水魔女と水龍 1
「……で、まずはどの魔女に会いに行くんだ?」
「う~ん。そうねぇ。まぁ、今日いきなりっていうのもさすがに不味いと思うから……まずは一番近くにいる魔女に許可を貰うべきじゃないかしらねぇ」
そういってアニマはチラリとフォルリの方に顔を向ける。
「……なるほど。確かに、私、一番近い魔女」
そういってフォルリはアニマの方を見てから、俺の方を見た。
「え、えっと……フォルリ。ホントにいいのか?」
さすがの俺も、いきなりのことにあまり対応できていなかった。
俺がそう訊くと、フォルリはニッコリとぎこちなく微笑んだ。
「問題、ない。私は、タイラーに魔法使いとしての資格、十分にあると考える」
フォルリにそういって貰って俺は思わず安心してしまった。
でも、むしろ魔法使いなんて別になりたくもないのに、許可なんて貰ってしまうのはよく考えれば良くないことだったのかもしれないが……フォルリがいいと言ってくれるのだし、良しとするべきである。

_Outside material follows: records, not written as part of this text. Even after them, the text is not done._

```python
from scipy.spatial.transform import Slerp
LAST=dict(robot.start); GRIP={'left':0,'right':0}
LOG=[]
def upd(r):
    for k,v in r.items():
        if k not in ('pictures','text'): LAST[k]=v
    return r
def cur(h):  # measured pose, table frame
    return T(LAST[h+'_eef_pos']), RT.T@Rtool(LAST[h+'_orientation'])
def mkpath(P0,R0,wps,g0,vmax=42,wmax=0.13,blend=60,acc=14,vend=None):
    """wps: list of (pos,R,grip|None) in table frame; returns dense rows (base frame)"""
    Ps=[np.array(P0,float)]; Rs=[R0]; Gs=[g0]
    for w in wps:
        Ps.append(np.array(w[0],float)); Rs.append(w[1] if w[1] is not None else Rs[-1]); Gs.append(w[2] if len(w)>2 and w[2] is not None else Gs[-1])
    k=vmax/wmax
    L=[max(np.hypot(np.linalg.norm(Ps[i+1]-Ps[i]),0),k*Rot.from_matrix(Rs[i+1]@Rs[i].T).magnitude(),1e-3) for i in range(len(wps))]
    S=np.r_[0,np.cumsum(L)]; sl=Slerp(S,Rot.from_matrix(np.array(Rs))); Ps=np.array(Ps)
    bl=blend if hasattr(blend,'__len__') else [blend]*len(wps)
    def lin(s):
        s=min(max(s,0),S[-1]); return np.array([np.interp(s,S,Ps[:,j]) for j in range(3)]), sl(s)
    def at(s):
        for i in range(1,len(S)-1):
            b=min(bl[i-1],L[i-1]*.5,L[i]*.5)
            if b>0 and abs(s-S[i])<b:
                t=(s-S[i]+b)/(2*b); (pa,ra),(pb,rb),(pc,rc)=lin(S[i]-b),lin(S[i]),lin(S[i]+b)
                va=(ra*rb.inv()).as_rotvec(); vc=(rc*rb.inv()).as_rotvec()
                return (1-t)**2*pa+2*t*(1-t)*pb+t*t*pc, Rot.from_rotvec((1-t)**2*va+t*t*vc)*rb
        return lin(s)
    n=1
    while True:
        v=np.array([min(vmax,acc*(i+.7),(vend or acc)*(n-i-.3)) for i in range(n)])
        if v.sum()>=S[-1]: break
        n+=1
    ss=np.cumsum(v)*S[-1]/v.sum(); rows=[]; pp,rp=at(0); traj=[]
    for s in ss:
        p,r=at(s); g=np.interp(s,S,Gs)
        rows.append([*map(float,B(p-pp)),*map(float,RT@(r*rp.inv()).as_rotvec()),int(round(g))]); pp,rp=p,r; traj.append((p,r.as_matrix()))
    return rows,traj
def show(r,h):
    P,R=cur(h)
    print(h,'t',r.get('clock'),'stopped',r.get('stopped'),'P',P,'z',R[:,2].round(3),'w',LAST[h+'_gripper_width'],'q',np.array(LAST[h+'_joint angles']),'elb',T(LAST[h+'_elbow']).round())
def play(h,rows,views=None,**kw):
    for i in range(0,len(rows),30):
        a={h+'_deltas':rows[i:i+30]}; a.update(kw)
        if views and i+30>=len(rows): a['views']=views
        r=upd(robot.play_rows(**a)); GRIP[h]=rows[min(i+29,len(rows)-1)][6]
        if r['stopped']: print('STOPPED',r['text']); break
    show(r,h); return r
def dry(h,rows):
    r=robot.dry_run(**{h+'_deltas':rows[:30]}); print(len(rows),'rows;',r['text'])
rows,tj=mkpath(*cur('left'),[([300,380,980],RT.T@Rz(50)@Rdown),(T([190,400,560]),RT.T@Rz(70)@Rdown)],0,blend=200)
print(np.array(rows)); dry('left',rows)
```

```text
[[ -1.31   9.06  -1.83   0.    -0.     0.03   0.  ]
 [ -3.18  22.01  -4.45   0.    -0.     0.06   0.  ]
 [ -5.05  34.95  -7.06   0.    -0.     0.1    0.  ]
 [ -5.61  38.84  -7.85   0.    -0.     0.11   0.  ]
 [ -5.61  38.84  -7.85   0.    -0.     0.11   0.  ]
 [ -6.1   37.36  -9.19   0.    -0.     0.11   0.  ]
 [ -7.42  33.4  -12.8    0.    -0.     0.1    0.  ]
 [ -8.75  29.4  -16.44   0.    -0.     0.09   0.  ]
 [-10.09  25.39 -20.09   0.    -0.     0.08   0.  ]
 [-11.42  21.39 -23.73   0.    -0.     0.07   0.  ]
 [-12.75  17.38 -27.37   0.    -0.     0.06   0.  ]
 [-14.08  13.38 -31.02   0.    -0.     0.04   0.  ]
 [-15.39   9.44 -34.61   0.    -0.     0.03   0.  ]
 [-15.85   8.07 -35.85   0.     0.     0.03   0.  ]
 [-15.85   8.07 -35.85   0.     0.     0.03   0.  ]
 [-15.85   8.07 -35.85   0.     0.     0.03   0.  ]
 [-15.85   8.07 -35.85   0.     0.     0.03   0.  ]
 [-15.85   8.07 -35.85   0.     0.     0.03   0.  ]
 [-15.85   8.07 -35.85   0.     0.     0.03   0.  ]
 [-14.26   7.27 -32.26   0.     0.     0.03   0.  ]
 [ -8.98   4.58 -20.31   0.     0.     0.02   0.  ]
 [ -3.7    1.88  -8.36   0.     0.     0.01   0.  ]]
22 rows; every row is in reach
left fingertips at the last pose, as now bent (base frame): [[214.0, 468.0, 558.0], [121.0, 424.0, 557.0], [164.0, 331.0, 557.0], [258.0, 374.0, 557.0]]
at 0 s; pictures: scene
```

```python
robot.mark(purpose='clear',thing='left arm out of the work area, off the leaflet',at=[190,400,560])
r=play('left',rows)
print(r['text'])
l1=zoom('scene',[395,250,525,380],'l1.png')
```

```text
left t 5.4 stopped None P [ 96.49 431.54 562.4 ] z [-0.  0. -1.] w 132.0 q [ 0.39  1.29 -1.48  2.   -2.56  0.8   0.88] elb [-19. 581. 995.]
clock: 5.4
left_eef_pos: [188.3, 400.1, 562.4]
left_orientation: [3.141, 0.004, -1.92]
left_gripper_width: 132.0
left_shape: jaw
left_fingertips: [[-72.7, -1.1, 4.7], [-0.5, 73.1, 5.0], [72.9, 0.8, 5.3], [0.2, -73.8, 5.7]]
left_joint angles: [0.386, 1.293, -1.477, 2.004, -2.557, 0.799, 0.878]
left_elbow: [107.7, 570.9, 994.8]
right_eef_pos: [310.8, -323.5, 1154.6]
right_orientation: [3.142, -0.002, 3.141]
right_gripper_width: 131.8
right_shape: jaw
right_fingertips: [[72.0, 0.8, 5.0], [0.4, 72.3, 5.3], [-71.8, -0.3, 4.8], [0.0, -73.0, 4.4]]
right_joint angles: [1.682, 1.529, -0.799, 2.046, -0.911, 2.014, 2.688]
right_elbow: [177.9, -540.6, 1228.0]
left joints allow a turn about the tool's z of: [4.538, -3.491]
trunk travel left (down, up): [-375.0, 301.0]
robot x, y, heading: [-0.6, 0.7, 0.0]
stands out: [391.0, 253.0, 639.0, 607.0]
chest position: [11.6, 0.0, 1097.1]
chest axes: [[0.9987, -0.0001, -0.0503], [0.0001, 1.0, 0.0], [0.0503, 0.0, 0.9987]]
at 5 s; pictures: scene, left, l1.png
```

「そう。じゃあ、フォルリ。タイラーに魔法使いとしての資格を与えるということで良いのね?」
「……待って。1つ、条件ある」
と、不意にフォルリがきっぱりとそう言った。アニマと俺は思わずフォルリの方を見てしまう。
「条件……何かしら?」
意外な発言に、アニマは怪訝そうな顔でフォルリを見た。
「……アニマ。なぜ、タイラーに魔法使いとしての資格を与えようとしている? それ、聞くこと、条件」
いつものフォルリとは違う、はっきりとした態度で、フォルリはアニマにそういったのだった。